Some of these selected proteins also possessed catalytic capabilities and were able to breakdown carbon rich substrates and ultimately capture energy in ATP molecules. This energy may have been used in accelerating the synthesis of more complex molecules and intra-cellular structures, the precursors of cellular organelles.  
 
There is mounting evidence that strongly suggests that RNA may have played a pivotal role in information storage in the early evolution of cellular life. As I have postulated above, tRNAs may have been abundant. Additionally, evidence for the role of RNA in information storage includes:
 
  • The discovery of RNA that possesses catalytic activity referred to as ribozymes. There is a ribozyme that has been found in the core of ribosomes.   
  • The discovery of small pieces of RNA that can readily bind to a variety of organic molecules and that are found on the ends of mRNA in prokaryotes.
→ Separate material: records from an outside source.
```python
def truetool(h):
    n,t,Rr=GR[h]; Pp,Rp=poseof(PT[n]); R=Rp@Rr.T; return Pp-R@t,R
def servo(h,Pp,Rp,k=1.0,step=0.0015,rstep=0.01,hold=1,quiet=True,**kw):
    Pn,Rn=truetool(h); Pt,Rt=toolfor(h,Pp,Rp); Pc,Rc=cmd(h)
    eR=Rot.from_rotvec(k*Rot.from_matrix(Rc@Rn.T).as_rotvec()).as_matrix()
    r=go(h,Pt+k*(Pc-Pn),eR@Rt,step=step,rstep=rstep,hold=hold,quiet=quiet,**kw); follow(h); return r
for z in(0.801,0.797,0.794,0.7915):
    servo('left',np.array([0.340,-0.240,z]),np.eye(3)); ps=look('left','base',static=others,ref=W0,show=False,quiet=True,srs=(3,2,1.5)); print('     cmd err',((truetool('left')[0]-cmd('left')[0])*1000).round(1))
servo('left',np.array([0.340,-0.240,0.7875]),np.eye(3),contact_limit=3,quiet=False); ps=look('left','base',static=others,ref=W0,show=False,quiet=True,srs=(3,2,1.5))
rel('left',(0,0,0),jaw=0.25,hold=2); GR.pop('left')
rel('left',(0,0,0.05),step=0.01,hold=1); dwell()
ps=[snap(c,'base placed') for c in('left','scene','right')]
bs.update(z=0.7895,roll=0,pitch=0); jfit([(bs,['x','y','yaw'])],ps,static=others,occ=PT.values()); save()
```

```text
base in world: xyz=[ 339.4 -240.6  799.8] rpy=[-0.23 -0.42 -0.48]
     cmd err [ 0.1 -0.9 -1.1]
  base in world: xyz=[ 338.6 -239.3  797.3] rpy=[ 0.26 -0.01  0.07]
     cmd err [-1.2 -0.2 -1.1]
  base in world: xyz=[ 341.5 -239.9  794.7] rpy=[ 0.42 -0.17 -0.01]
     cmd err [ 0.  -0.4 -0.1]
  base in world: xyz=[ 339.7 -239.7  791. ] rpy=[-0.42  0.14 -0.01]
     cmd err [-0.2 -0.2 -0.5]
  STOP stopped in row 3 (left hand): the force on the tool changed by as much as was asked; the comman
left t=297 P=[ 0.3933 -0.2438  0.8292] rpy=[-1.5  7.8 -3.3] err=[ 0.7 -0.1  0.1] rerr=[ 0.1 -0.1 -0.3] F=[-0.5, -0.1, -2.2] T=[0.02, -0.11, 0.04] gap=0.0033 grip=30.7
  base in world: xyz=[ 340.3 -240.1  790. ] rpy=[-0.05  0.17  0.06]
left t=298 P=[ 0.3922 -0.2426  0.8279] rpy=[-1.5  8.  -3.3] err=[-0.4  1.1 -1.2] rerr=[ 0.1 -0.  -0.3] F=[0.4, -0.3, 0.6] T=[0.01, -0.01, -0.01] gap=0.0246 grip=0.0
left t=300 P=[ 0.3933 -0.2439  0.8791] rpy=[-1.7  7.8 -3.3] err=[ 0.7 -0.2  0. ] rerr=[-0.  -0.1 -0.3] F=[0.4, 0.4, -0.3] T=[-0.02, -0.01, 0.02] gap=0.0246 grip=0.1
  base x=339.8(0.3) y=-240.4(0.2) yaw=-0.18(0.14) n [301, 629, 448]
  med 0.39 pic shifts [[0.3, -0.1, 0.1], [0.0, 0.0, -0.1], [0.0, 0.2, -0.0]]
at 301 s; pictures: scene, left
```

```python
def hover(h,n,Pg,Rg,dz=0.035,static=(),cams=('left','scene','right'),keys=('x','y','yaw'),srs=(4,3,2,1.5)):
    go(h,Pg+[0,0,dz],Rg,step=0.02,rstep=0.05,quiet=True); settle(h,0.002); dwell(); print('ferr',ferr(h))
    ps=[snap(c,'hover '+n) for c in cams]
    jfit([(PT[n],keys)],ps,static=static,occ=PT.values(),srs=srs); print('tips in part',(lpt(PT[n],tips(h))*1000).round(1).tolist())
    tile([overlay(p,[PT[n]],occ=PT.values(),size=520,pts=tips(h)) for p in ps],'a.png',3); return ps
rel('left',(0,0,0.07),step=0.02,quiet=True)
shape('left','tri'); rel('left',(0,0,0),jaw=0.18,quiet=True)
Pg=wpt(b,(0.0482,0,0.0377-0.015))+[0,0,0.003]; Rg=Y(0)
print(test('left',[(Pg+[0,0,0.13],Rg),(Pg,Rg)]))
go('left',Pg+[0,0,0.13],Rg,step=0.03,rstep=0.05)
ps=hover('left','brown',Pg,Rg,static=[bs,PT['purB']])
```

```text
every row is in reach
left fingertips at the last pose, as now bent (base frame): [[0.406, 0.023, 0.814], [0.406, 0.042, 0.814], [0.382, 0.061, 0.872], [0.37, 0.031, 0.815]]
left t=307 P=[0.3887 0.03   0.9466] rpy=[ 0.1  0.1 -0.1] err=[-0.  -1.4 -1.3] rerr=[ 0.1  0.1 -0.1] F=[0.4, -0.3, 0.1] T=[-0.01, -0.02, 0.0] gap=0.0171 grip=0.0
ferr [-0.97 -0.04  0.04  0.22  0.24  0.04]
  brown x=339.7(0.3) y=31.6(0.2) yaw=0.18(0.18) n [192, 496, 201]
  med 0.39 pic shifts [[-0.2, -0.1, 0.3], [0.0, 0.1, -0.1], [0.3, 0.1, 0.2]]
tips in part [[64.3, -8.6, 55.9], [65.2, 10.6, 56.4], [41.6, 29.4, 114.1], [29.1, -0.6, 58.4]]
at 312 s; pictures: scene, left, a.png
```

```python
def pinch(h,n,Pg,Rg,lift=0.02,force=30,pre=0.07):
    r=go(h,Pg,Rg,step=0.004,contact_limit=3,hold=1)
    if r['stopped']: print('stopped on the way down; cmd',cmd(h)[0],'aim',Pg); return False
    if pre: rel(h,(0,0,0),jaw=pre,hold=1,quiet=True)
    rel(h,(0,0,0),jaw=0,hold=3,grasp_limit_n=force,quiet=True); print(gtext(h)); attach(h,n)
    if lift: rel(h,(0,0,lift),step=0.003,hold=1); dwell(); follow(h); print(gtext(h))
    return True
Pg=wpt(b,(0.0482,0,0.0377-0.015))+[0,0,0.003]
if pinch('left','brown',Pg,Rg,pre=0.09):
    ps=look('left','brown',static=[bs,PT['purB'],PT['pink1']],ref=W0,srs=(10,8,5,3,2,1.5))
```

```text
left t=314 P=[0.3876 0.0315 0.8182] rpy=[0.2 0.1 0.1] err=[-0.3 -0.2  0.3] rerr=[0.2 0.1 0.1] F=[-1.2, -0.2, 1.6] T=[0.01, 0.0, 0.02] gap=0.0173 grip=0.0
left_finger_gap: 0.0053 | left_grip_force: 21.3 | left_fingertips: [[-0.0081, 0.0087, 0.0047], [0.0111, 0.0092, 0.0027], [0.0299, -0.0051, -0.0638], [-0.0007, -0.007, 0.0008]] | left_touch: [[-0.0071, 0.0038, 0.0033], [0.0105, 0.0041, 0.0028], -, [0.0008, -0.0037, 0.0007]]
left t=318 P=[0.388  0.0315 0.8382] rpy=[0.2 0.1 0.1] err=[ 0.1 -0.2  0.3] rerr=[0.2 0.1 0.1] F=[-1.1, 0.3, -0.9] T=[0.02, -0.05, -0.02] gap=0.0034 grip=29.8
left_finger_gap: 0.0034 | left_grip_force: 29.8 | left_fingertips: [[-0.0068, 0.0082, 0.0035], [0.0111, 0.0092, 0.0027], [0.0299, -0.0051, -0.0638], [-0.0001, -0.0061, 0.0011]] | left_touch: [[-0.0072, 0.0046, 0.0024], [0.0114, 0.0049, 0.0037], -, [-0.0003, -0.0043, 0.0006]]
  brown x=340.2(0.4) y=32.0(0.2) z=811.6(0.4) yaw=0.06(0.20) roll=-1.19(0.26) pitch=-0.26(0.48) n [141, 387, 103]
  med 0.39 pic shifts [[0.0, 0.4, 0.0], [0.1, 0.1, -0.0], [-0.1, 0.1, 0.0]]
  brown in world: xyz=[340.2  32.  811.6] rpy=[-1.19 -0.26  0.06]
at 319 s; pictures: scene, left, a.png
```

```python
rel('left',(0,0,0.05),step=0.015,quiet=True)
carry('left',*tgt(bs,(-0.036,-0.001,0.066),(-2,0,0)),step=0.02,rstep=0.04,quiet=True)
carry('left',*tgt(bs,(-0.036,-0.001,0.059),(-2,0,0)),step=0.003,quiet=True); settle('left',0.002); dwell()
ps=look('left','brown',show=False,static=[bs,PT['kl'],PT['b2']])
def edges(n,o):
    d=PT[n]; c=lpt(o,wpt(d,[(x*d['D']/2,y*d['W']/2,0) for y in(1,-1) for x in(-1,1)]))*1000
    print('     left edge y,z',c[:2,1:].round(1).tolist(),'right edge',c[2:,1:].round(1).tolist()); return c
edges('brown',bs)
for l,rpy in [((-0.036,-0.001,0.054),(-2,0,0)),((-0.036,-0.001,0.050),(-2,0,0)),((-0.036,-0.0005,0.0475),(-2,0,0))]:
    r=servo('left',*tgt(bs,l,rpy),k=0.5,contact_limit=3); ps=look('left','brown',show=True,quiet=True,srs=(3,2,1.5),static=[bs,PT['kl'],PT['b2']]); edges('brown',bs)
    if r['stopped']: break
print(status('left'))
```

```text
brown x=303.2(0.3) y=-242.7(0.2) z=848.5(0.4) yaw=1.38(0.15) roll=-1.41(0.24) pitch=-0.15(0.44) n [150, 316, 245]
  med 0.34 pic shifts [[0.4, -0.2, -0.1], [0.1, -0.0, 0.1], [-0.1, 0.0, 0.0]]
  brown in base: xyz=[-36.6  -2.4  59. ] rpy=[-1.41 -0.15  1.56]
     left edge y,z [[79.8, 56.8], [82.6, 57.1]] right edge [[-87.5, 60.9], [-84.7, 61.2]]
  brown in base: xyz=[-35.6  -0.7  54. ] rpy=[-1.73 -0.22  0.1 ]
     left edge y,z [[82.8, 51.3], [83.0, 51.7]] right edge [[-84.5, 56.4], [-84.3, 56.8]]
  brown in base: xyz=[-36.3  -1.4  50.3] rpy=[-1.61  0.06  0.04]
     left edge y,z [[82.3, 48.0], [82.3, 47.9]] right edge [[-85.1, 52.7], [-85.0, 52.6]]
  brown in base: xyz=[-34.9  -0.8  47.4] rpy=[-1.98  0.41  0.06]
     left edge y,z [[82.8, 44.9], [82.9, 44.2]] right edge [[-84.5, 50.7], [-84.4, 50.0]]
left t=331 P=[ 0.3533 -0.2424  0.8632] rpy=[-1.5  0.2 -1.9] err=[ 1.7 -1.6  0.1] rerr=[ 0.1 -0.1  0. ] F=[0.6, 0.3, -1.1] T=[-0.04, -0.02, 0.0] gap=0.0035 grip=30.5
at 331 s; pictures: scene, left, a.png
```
These pieces function as switches that can turn translation on or off and are referred to as riboswitches. 
  • Double-stranded RNA that can silence gene transcription in a complex referred to as RISC.
  • What is now referred to as the anti-codon region of tRNA may have been used to make mRNA possibly happening spontaneously utilizing an environment rich in small pieces of RNA or assisted by a ribozyme. These nascent mRNAs served as templates for the further synthesis of specific and biologically valuable proteins. Whether or not such associations are possible today in conditions that simulate the pre-biotic environment would need to be tested. It is possible that “ancient” RNA had a different structure than the current form. This early mechanism was probably inefficient and prone to error.
 
These early cells were infiltrated by a competing entity that gradually assumed a symbiotic relationship and was to become what is now referred to as ribosomes. These structures contributed a much more efficient mechanism for the synthesis of proteins.  In addition, the mitochondria found in eukaryotic cells and the chloroplasts found uniquely in plant cells have their own nucleic acid and most probably were once independent organisms that also assumed a symbiotic relationship with their host cells.
 
Messenger RNAs were no longer able to sustain the growing complexity of cell life as embodied in metabolism and energy transfer mechanisms. A more highly conserved store of information was required. The appearance of an enzyme capable of using mRNA as a template to make highly stable double-stranded DNA encouraged the further development of cellular complexity and evolution. This transition was necessitated by the fact that the extra-cellular environment was no longer as rich in nutrients and building materials as was previously the case. It has become clear that large portions of the genome of humans and other complex organisms are made up of retrotransposons. There are relatively small pieces of DNA that code for reverse transcriptases that allow for copying of these segments and ultimately inserting them in other places in the genome. These were originally discovered by McClintock and referred to as so-called “jumping genes.” Integration of these pieces in the promoter or structural regions of active genes can have profound impacts on gene expression. Certain diseases have been associated with this process. Furthermore, there are retrotransposons that have been conserved among and between organisms. This suggests that the increasing complexity of the genome as seen in evolution may be in large due to retrotransposons. In addition, retrotransposons have many characteristics similar to retroviruses suggesting that retroviruses may have played a significant role in delivering novel genetic material to the genome.
In conclusion, the particular scenario I have outlined represents one possible pathway that may have taken place that was responsible for the evolution of cellular life as we know it from prebiotic conditions that existed on planet Earth billions of years ago.